Research Is Needed to Better Understand Combination Immunotherapy Side Effects
Combination immunotherapy treatments are revolutionizing the way cancer care is delivered. As an ongoing evolution of care, nurses are administering different treatment modalities on a regular basis. Treatments include using multiple immunotherapy drugs in tandem, combining chemotherapy with immunotherapy, using targeted therapies with immunotherapy, and even involving radiation with immunotherapy. The move toward multiple-drug modalities will continue to change nursing practice, and nurses must have a basis of knowledge and evidence from which to work.

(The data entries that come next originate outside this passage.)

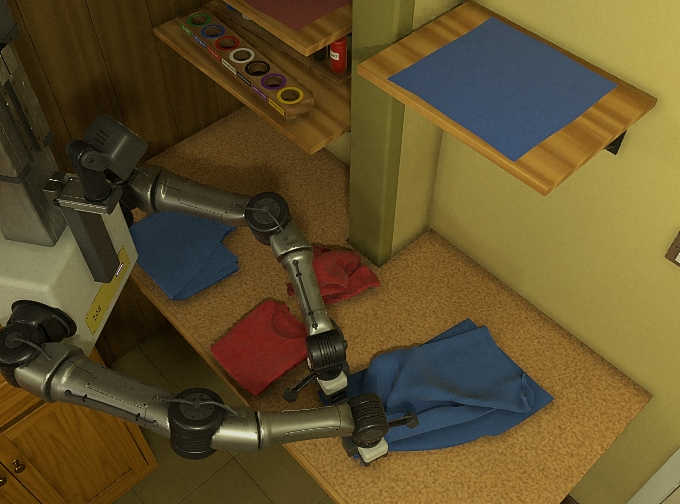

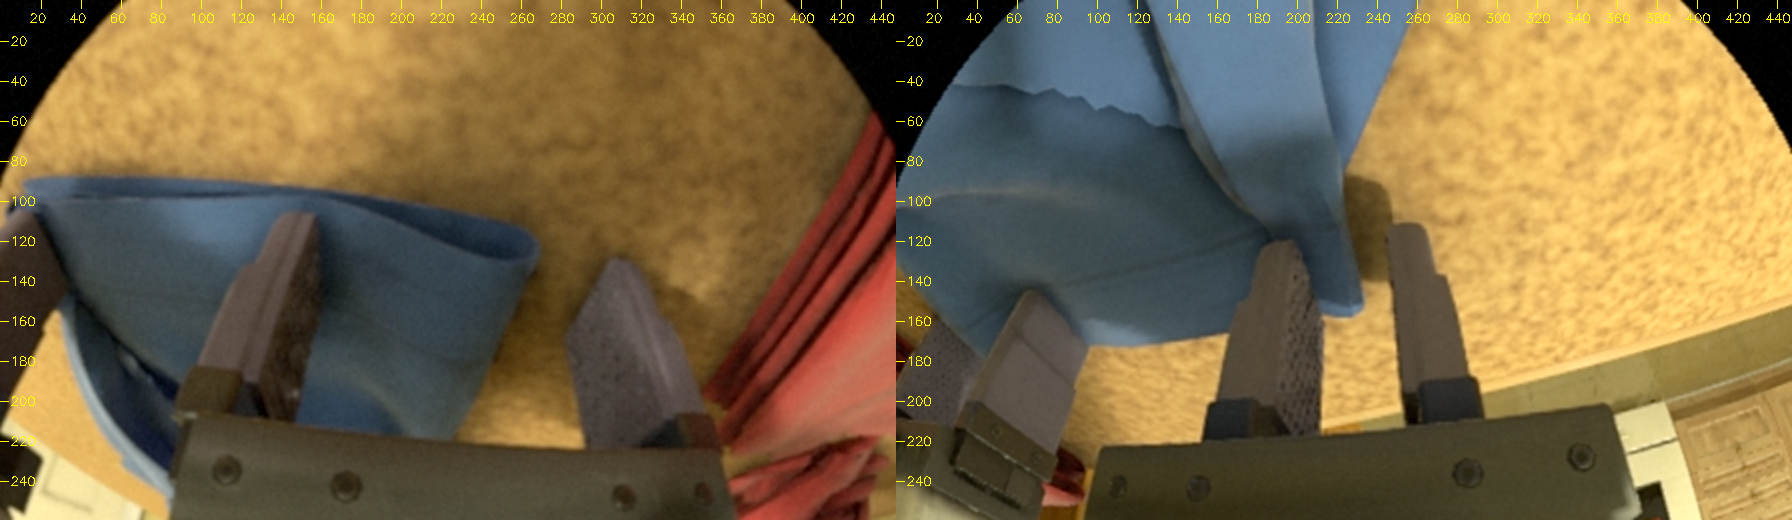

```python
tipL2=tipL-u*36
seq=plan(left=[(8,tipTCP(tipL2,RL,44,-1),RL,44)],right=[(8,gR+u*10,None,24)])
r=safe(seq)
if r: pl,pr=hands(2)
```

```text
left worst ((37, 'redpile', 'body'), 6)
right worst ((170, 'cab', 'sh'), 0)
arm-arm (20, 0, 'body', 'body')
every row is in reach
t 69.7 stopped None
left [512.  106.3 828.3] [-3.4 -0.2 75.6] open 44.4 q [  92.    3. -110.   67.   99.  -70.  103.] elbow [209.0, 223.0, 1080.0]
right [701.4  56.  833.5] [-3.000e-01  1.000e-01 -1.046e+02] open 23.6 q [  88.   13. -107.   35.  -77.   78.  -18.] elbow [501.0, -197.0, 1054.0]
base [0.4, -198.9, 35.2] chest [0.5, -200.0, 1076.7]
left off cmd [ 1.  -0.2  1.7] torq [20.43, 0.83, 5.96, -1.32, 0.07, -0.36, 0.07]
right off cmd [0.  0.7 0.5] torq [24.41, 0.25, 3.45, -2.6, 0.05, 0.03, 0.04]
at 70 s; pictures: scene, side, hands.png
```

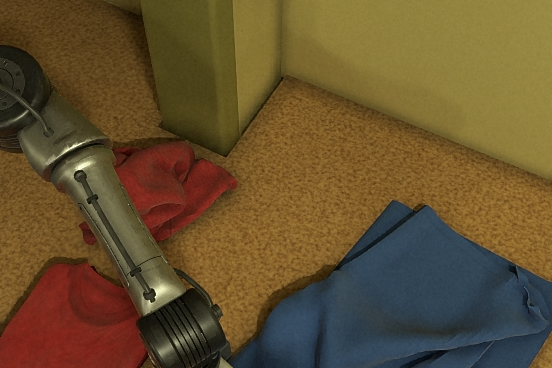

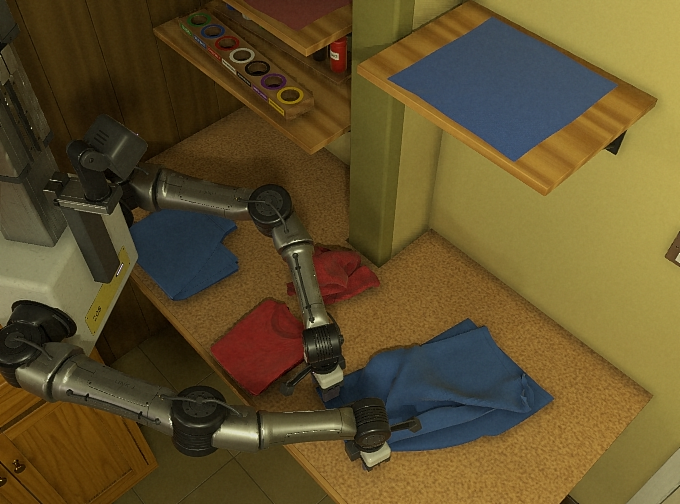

Combination treatments, in some instances, can elicit more frequent adverse events in patients with cancer. In a study (https://doi.org/10.1056/NEJMoa1302369) of combination therapy with ipilimumab and nivolumab for advanced melanoma, adverse events occurred more often: nearly 53% of patients experienced a grade 3–4 event. Regular assessment for symptoms, open-line communication, and continual patient education about potential adverse events can help patients and nurses (https://doi.org/10.2147/CMAR.S57550) work together to quickly identify and address any issues during treatment. Recognizing immune-related side effects compared to chemotherapy- or radiation-related side effects requires vigilance throughout the healthcare team. Nurses are key advocates and patient champions, working closely with other specialties to mitigate any potential combination immunotherapy treatment side effects.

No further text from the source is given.